Outnumbered, Lem made a run for the stream and the chasm, reaching it just as its entrance was blocked by a wall of ice. He felt for the snapdragon buds in his pocket, and threw a handful at the wall which shattered.

He leapt through just as a snarling Lord Shamash bounded past him. The blue-eyed wolf attacked the lead Enkidu, giving Lem time to fit another arrow into his bow. This one pierced the Enkidu's eye causing it to stagger backwards into a second Enkidu which tripped up a third.

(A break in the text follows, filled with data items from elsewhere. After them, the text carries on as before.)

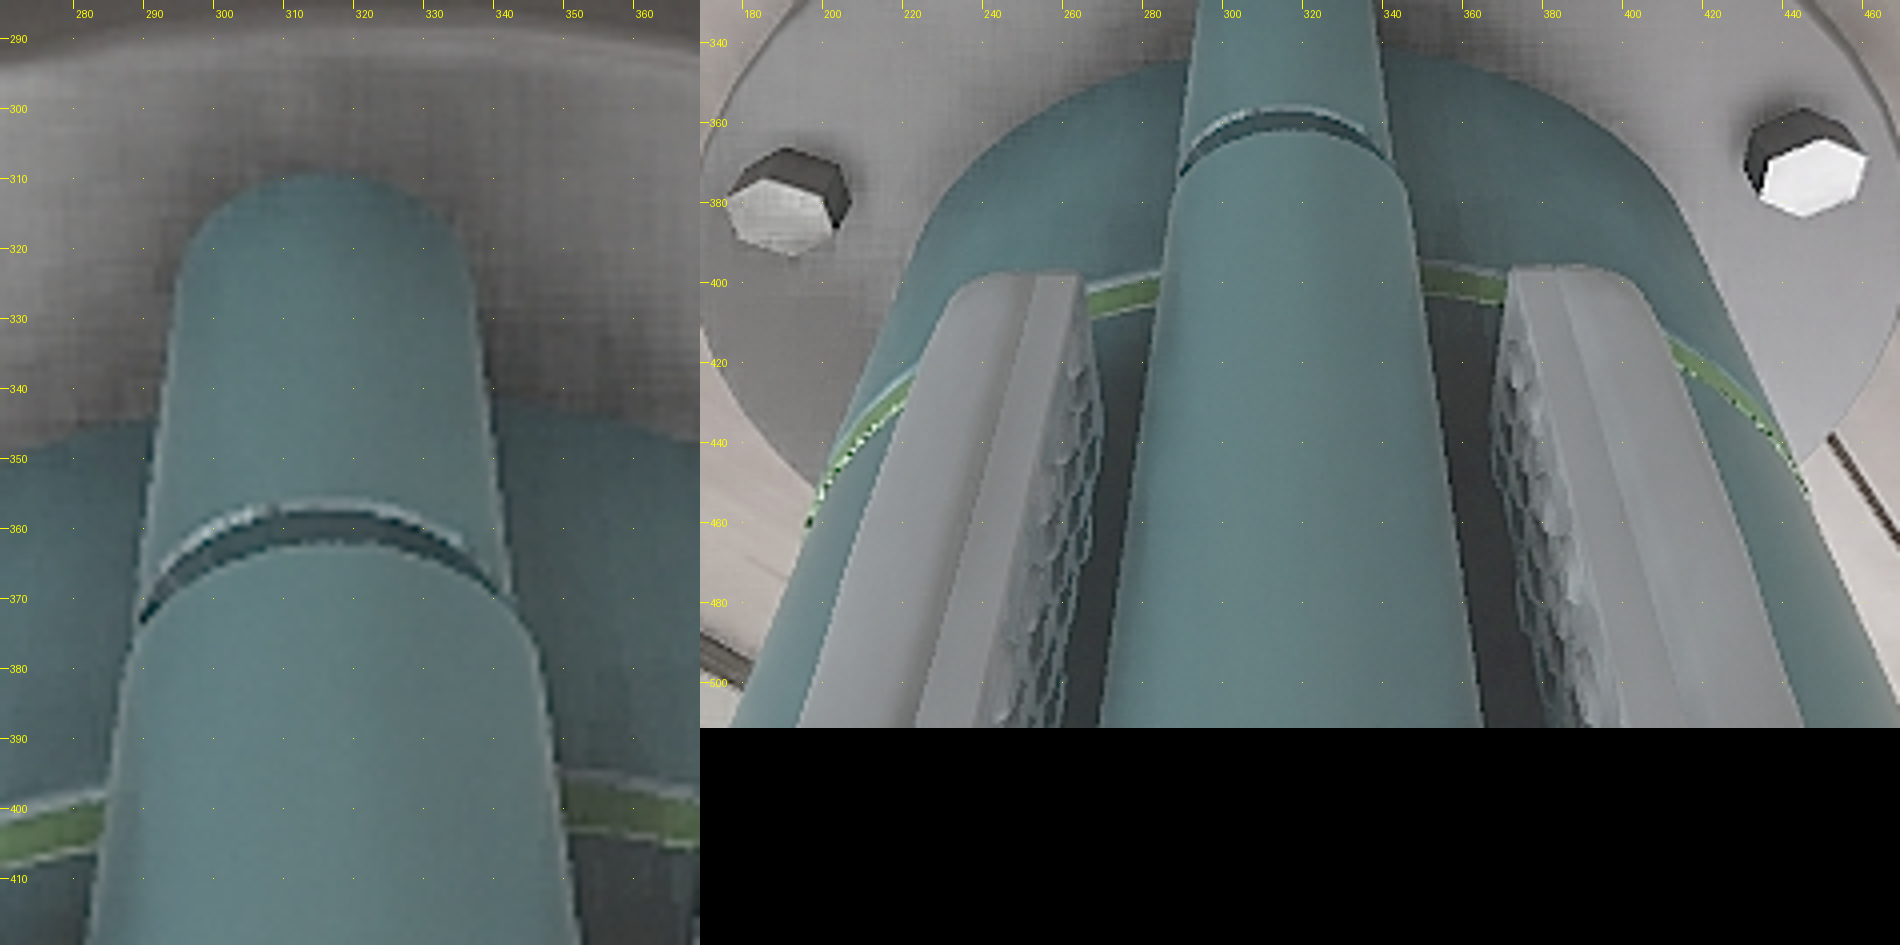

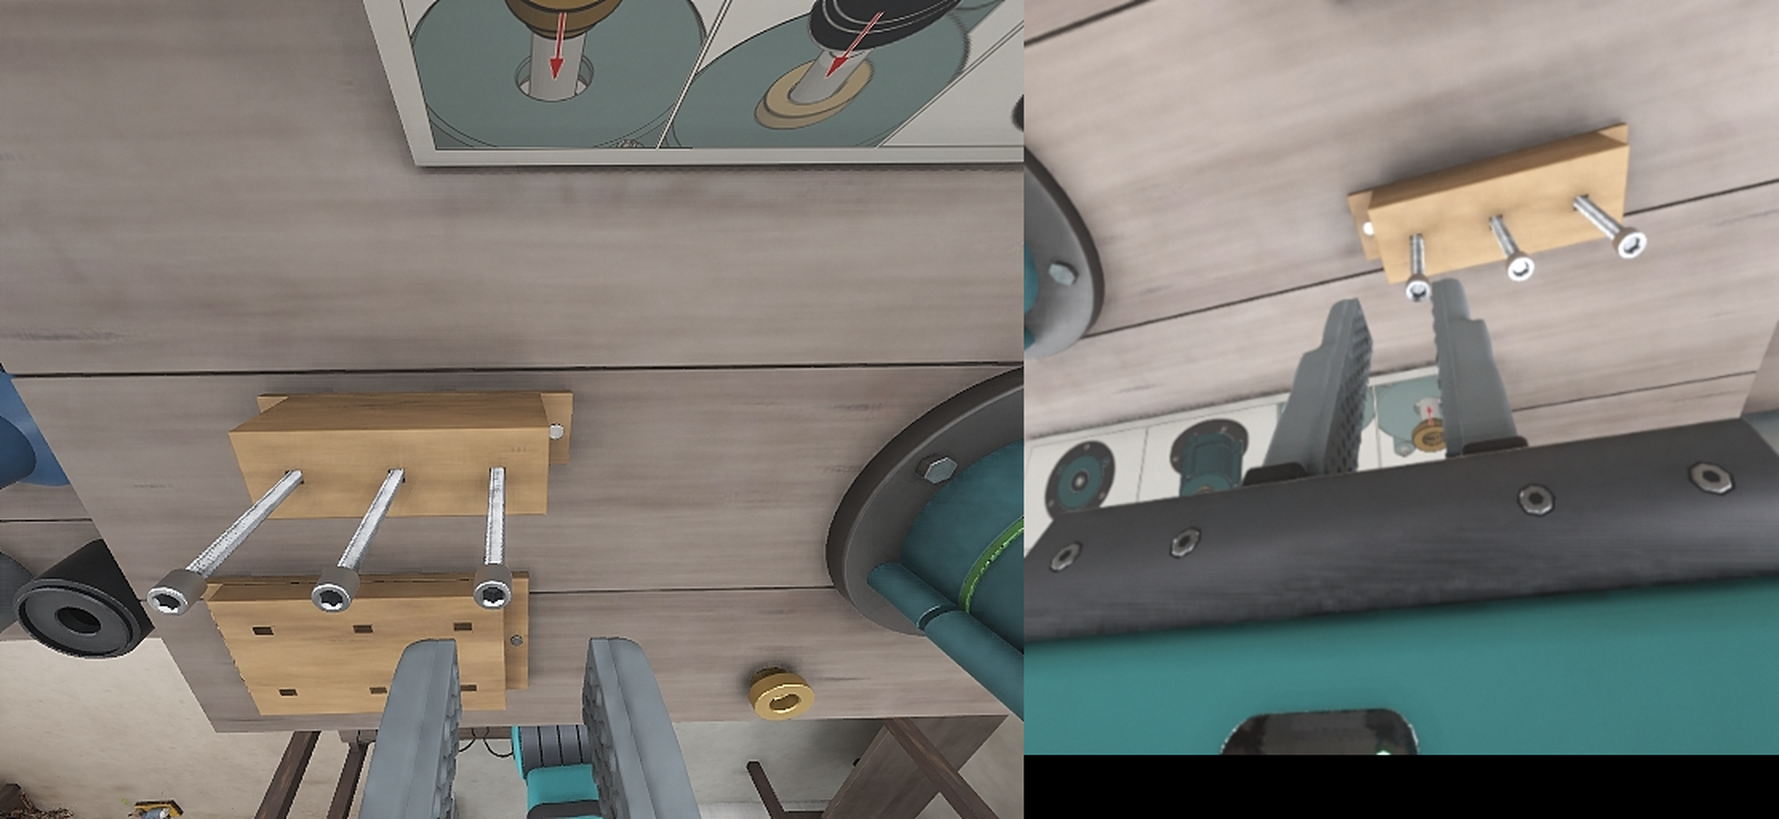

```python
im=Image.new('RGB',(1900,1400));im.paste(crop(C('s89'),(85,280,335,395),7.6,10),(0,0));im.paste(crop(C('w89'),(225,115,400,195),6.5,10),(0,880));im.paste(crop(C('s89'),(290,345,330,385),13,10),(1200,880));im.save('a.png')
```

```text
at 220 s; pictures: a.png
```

`Run!' Lord Shamash ordered. `Take any tunnel to the left. The Enkidu will not follow you onto the glacier. Daylight hurts their eyes. Find your friends. And keep them out of the seagull caves; they do not all have dead ends.'

`Thank you,' Lem said, and then sprinted along a narrow tunnel. Somewhere behind him he could hear the Enkidu galloping along the same tunnel. Their hollow booming and angry grunts made his heart beat so fast he thought it would burst from his heaving chest.

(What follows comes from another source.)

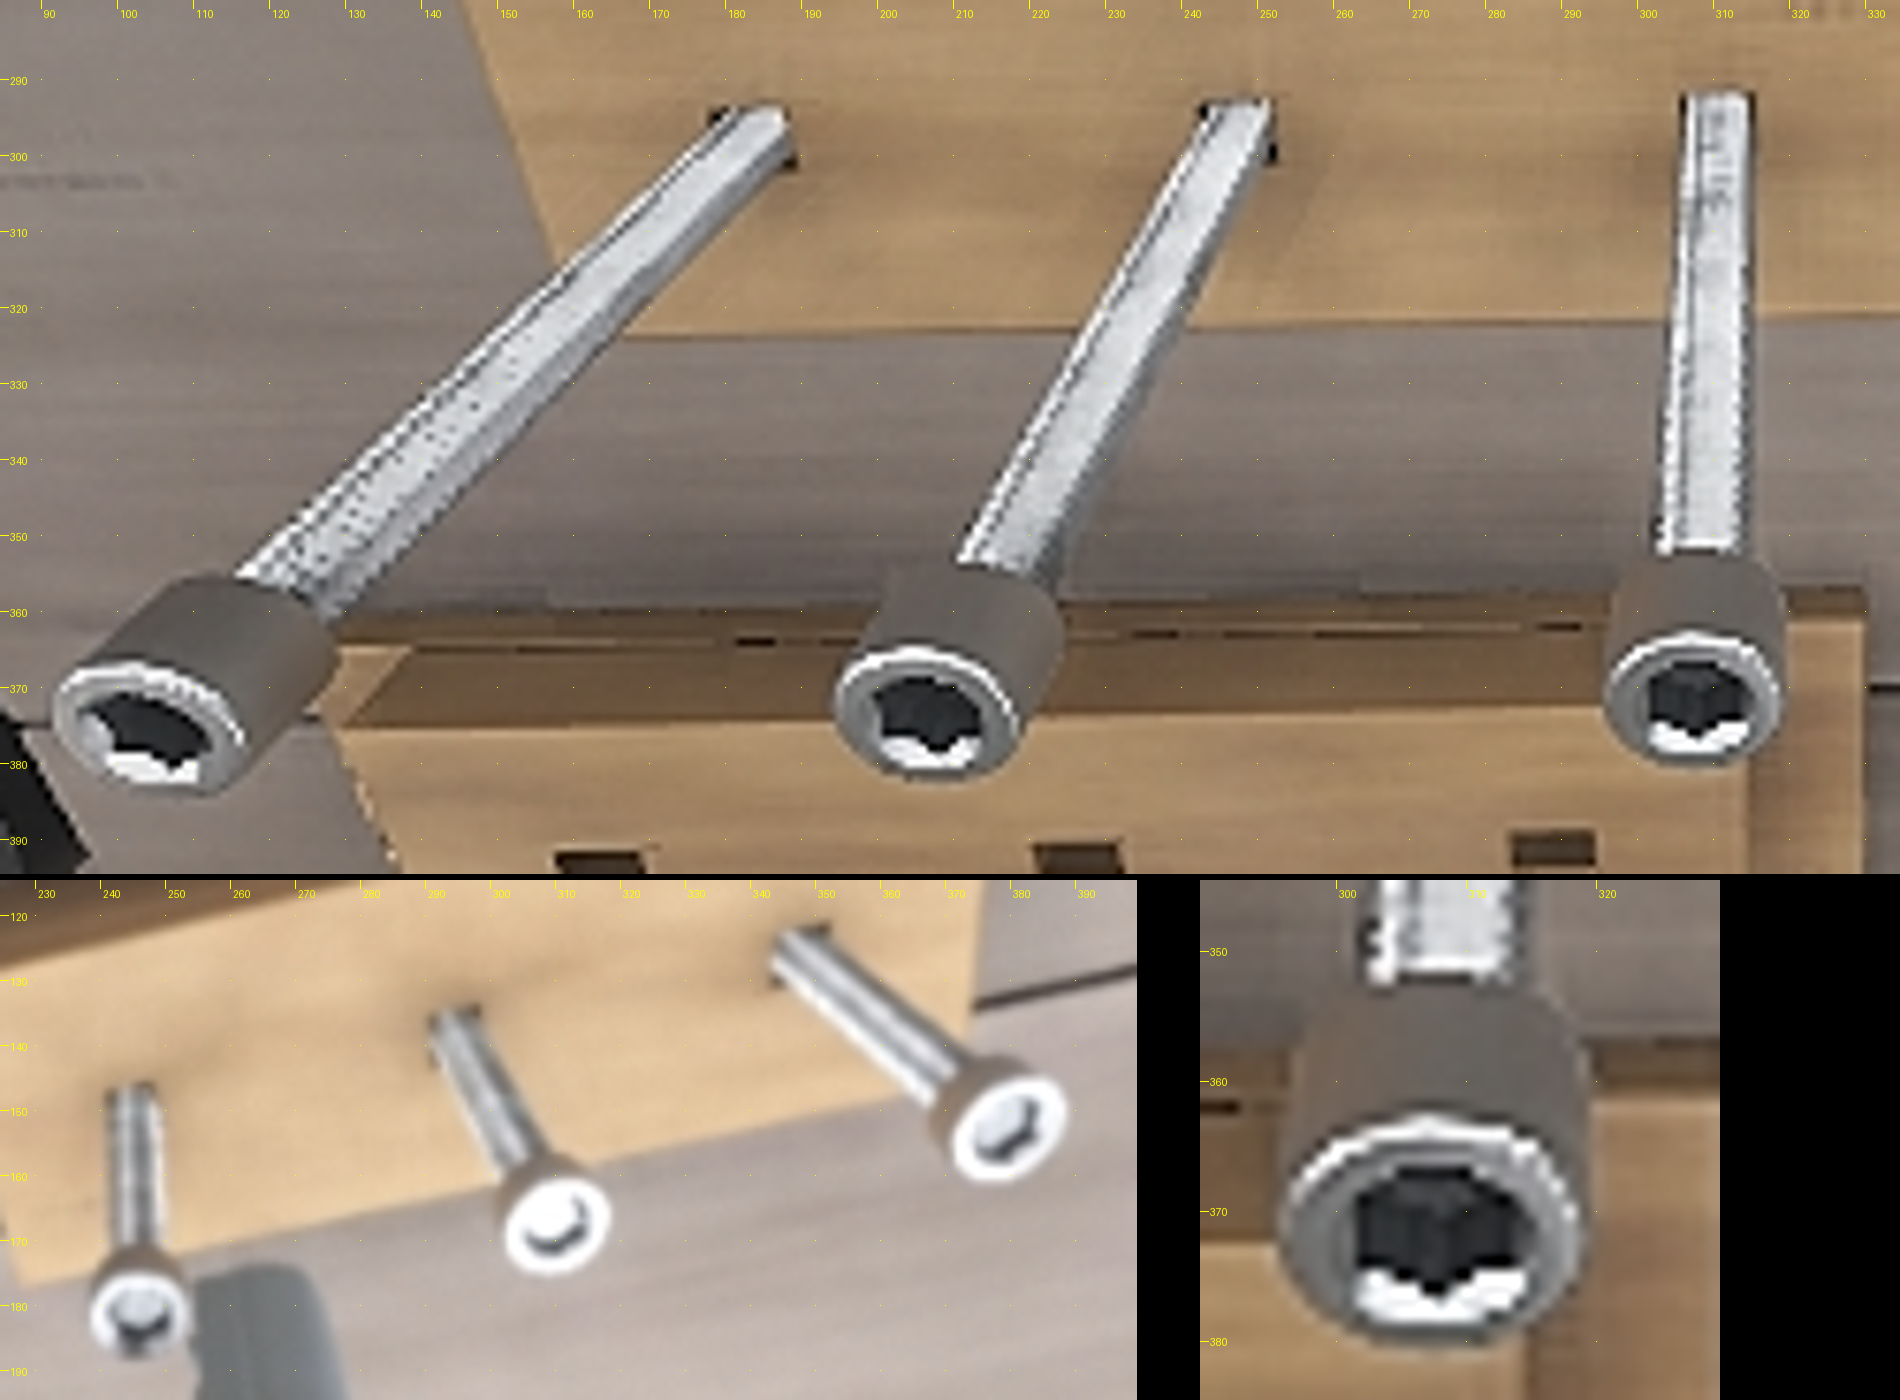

Then he saw the ice pyramid which had formed from the tiny specks of ice falling through a crack so high up it looked like a pin prick in the glacier above.

He skidded to a halt and began digging into the side of the pyramid. His hands were soon numb but he kept burrowing. He then rolled into the hole and scraped ice across the opening, leaving enough space to breathe through. He clutched Chad's bow and arrows, and his bag with the precious dragon's scale inside. He hoped the Enkidu wouldn't smell him, or see him through the ice, and wouldn't hear his heartbeat.

Seconds later three male Enkidu lumbered past without giving the snow pyramid a second glance. Lem stayed hidden as long as his freezing body could stand it, then he burrowed out again.